教室里弥漫着泥土和粉笔灰的味道。三十多个孩子挤在二十张破旧的课桌上,桌面布满刀痕和铅笔涂鸦,有的缺了角,有的裂了缝,用铁丝捆了又捆。我的课桌抽屉底板早就掉了,母亲用一块化肥塑料袋钉在下面,装着我的算术本和半截铅笔。每个学生都从家里带凳子,高的矮的,方的圆的,像是凳子博览会——前桌二牛甚至搬来一张爷爷传下来的太师椅,上课时总发出"吱呀"的呻吟。
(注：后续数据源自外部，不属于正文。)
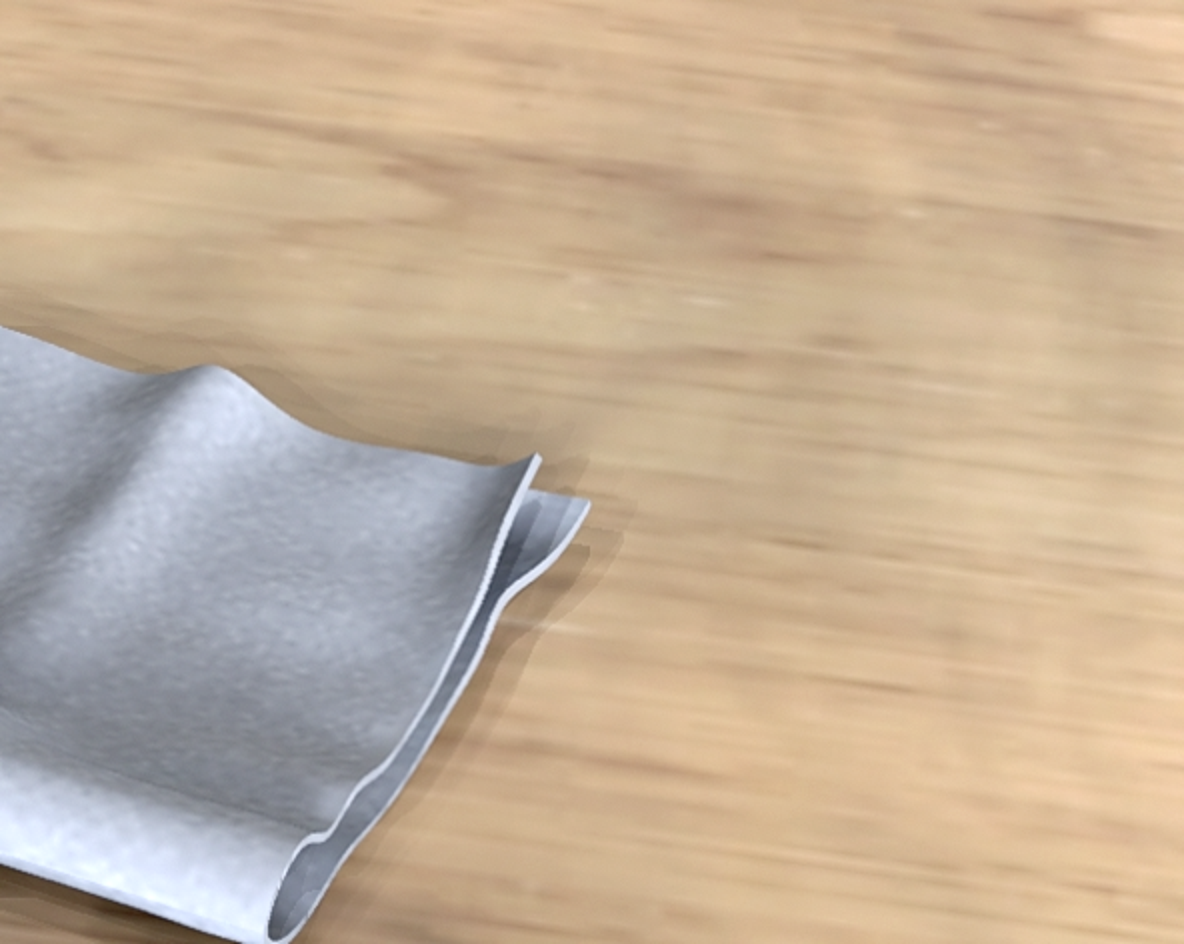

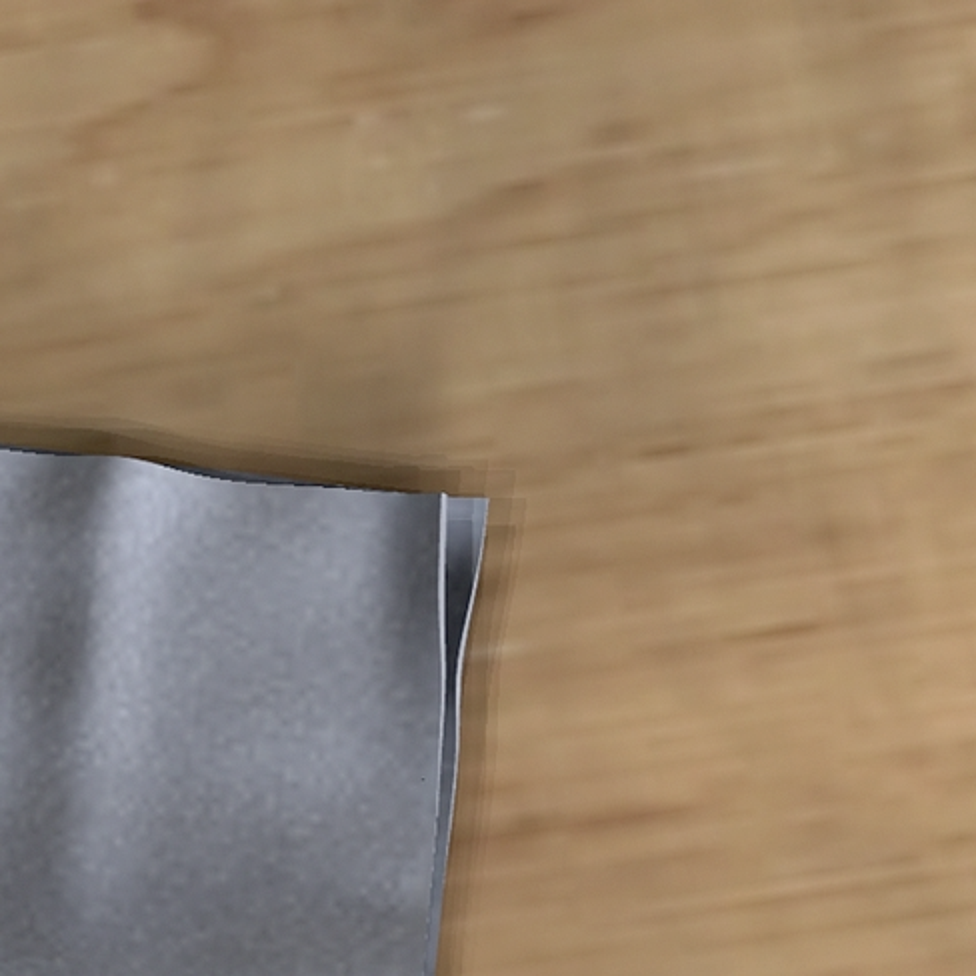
院子正中央立着那棵雪松,快有瓦房高了,枝繁叶茂的树冠像把巨伞,几乎遮住半个院子。树干要两个孩子才能合抱,树皮粗糙得像农村爷爷辈的手掌。春天我们采松针互相扎人玩游戏,夏天在树荫下跳皮筋,秋天捡松果玩"打鬼子"的游戏。李老师说这棵树比他还大,是建校时老校长亲手栽的。
操场其实就是教室西边的一片黄土地,一下雨就泥泞不堪,天晴了又硬得像铁板。我们在上面踢毽子、滚铁环,风起时黄尘漫天,每个人都成了"土行孙"。上课铃响时,大家拍打着身上的尘土冲进教室,留下一路杂乱的脚印。
北面教室后面是片小小的坟地。那里埋着村里的老人,包括我的爷爷和奶奶。父亲说他们是六几年浮夸风那年头饿死的,但坟头都长得差不多,都是光秃秃的,我始终分不清哪两座是他们的。为什么光秃秃,因为男孩子体育课,基本就是站在高高的坟头,俯冲下去,玩斗鸡的游戏。